Het in de schriftelijke toelichting genoemde argument van art. 390 Rv. vind ik niet sterk. Weliswaar bepaalt dit artikel dat rekest-civiel dient te worden ingesteld bij dagvaarding, doch de huidige wet kent geen andere mogelijkheid dan rekest-civiel in dagvaardingsprocedures. Het is dan voor de hand liggend dat de wet bepaalt dat rekest-civiel bij dagvaarding dient te worden ingesteld, omdat, zoals gezegd, de aard van de rechtsingang de vorm van de uitspraak bepaalt en de vorm van de uitspraak vervolgens de aard van het rechtsmiddel.
2.6 Een verkeerd gekozen rechtsingang leidt thans nog onverbiddelijk tot niet-ontvankelijkheid.
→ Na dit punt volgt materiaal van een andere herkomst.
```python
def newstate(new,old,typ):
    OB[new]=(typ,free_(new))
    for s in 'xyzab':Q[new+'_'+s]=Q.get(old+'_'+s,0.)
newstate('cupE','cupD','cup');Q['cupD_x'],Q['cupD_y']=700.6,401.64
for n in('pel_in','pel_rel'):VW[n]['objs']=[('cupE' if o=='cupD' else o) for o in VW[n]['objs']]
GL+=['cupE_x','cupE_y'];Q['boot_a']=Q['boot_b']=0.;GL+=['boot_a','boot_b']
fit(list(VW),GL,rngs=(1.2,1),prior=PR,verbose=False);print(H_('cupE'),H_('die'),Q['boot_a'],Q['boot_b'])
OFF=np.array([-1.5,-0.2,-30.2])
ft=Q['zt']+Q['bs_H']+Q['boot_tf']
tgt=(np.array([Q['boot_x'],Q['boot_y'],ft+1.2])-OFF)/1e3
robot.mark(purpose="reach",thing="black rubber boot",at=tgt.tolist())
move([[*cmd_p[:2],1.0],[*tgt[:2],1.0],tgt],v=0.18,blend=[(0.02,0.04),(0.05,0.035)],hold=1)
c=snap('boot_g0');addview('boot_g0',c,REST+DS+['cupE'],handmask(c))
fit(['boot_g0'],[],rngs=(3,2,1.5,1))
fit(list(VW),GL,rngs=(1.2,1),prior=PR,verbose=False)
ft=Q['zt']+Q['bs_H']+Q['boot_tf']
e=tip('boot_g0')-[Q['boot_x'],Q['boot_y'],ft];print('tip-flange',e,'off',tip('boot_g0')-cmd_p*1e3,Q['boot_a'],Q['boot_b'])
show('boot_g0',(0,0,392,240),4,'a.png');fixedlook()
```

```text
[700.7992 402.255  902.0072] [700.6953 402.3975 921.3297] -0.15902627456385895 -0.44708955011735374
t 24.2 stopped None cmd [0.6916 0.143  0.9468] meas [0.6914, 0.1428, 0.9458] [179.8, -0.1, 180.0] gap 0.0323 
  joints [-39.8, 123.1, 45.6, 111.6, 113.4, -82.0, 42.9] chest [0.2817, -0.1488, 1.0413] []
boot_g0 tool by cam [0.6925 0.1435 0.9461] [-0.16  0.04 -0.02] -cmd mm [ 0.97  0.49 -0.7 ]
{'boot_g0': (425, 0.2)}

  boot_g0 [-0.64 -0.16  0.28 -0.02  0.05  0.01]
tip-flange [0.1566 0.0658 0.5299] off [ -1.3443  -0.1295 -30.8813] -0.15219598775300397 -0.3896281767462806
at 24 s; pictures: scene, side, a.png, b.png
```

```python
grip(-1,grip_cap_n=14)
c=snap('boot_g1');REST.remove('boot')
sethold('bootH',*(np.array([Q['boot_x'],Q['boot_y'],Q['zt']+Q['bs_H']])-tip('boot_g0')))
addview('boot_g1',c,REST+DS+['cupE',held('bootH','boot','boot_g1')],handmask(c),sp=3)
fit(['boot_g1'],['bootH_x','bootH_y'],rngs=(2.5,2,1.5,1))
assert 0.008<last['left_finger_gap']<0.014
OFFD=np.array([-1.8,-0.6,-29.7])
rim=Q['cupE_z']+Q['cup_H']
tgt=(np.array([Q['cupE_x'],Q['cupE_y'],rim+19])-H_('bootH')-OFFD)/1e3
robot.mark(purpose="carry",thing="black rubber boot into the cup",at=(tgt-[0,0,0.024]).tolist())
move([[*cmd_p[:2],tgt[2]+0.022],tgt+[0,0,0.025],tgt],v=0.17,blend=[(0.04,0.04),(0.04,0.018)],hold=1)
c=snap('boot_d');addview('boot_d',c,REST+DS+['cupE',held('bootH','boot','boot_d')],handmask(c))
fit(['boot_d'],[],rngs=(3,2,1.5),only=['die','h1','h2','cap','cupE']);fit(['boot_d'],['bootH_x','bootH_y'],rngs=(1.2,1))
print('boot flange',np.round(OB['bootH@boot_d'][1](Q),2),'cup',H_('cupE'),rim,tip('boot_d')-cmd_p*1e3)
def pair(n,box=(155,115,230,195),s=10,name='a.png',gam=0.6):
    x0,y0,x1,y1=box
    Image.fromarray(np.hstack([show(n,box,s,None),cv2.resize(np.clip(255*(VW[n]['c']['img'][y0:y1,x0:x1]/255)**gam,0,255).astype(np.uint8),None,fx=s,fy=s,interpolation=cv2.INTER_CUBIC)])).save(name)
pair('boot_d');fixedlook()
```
Daaraan komt in het komend procesrecht een einde, doch anticipatie op de nieuwe wisselbepaling van art. 1.8.1 NRv. is door Uw Raad uitgesloten in HR 12 april 1996, NJ 1996, 451.
2.7 Op grond van het bovenstaande meen ik dat de rechtbank [eiser] niet-ontvankelijk had dienen te verklaren. Uw Raad zal derhalve het vonnis van de rechtbank moeten vernietigen en [eiser] (ambtshalve) niet-ontvankelijk dienen te verklaren in zijn rekest-civiel.
2.8 Overigens had het cassatiemiddel [eiser] niet kunnen baten.
Onderdeel 1 van het middel klaagt dat de rechtbank ten onrechte heeft geoordeeld dat rekest-civiel niet openstaat tegen een adoptievonnis respectievelijk dat zodanige beschikking door een rekest-civiel niet kan worden herroepen.
In het onderdeel wordt echter niet aangegeven waarom door het bestreden oordeel het recht is geschonden, zodat het niet voldoet aan de eisen van art. 407 lid 2 Rv. (HR 22 september 2000, NJ 2000, 632).
2.9 Bij deze stand van zaken heeft [eiser] geen belang bij de onderdelen 2a en 2b. Immers de rechtbank baseert haar oordeel op twee zelfstandige gronden, waarvan er nu een (nl. de onmogelijkheid om rekest-civiel in te stellen tegen een adoptievonnis) overeind blijft. Gegrondbevinding van deze onderdelen kan dus niet tot cassatie leiden.
3 Conclusie
De conclusie strekt tot vernietiging van het vonnis van de rechtbank te 's-Hertogenbosch van 9 april 1999 en tot niet-ontvankelijkverklaring van [eiser] in zijn rekest-civiel.
De Procureur-Generaal bij de
Hoge Raad der Nederlanden,
A-G
1 Zie het vonnis van de rechtbank te 's-Hertogenbosch van 9 april 1999.
2 Tegen een uitspraak op rekest-civiel staat alleen beroep in cassatie open (HR 13 mei 1938, NJ 1938, 1117; HR 30 november 1956, NJ 1957, 14).
3 Tevens gepubliceerd in NJ 1998, 44 m.nt. HJS onder NJ 1998, 46.
4 Zie art. 972 lid 9 Rv. (oud) en voor het huidige recht art. 1: 227 BW waarin wordt gesproken over de adoptiebeschikking.
5 Zie HR 21 oktober 1977, NJ 1978, 382 en HR 11 oktober 1985, NJ 1986, 107.
6 HR 19 juni 1998, NJ 1999, 68 en HR 24 december 1999, NJ 2000, 495.
7 Zie ook het huidige art. 1:231 BW, waarin de geadopteerde de mogelijkheid wordt gegeven de adoptie te herroepen. Dit geschiedt door middel van een verzoek daartoe.